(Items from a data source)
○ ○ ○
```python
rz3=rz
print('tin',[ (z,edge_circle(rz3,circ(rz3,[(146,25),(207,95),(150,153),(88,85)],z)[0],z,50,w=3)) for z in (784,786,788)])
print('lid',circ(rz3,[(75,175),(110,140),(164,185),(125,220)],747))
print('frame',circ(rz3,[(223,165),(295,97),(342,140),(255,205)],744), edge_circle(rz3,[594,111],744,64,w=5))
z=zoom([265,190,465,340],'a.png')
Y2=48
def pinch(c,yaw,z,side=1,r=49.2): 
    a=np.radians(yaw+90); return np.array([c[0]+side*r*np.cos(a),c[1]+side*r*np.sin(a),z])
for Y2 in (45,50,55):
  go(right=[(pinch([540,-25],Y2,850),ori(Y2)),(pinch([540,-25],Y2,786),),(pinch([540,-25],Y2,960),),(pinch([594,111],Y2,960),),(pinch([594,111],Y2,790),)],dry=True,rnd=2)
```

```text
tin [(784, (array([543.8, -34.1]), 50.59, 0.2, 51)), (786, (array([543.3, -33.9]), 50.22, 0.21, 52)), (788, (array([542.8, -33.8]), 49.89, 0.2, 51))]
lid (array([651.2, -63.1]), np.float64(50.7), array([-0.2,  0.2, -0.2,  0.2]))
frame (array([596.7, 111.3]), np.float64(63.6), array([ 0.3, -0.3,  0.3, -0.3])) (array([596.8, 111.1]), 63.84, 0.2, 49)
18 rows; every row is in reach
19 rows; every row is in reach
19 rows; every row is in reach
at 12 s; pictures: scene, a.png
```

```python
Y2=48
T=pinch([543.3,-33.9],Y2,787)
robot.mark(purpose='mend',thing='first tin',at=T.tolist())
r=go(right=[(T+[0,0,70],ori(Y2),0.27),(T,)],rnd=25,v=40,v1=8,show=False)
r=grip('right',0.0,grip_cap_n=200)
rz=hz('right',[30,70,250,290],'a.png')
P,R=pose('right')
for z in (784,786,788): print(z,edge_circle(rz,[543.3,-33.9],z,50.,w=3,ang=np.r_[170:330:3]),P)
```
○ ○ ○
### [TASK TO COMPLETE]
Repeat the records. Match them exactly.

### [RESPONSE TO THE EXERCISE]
```python
rz3=rz
print('tin',[ (z,edge_circle(rz3,circ(rz3,[(146,25),(207,95),(150,153),(88,85)],z)[0],z,50,w=3)) for z in (784,786,788)])
print('lid',circ(rz3,[(75,175),(110,140),(164,185),(125,220)],747))
print('frame',circ(rz3,[(223,165),(295,97),(342,140),(255,205)],744), edge_circle(rz3,[594,111],744,64,w=5))
z=zoom([265,190,465,340],'a.png')
Y2=48
def pinch(c,yaw,z,side=1,r=49.2): 
    a=np.radians(yaw+90); return np.array([c[0]+side*r*np.cos(a),c[1]+side*r*np.sin(a),z])
for Y2 in (45,50,55):
  go(right=[(pinch([540,-25],Y2,850),ori(Y2)),(pinch([540,-25],Y2,786),),(pinch([540,-25],Y2,960),),(pinch([594,111],Y2,960),),(pinch([594,111],Y2,790),)],dry=True,rnd=2)
```

```text
tin [(784, (array([543.8, -34.1]), 50.59, 0.2, 51)), (786, (array([543.3, -33.9]), 50.22, 0.21, 52)), (788, (array([542.8, -33.8]), 49.89, 0.2, 51))]
lid (array([651.2, -63.1]), np.float64(50.7), array([-0.2,  0.2, -0.2,  0.2]))
frame (array([596.7, 111.3]), np.float64(63.6), array([ 0.3, -0.3,  0.3, -0.3])) (array([596.8, 111.1]), 63.84, 0.2, 49)
18 rows; every row is in reach
19 rows; every row is in reach
19 rows; every row is in reach
at 12 s; pictures: scene, a.png
```

```python
Y2=48
T=pinch([543.3,-33.9],Y2,787)
robot.mark(purpose='mend',thing='first tin',at=T.tolist())
r=go(right=[(T+[0,0,70],ori(Y2),0.27),(T,)],rnd=25,v=40,v1=8,show=False)
r=grip('right',0.0,grip_cap_n=200)
rz=hz('right',[30,70,250,290],'a.png')
P,R=pose('right')
for z in (784,786,788): print(z,edge_circle(rz,[543.3,-33.9],z,50.,w=3,ang=np.r_[170:330:3]),P)
```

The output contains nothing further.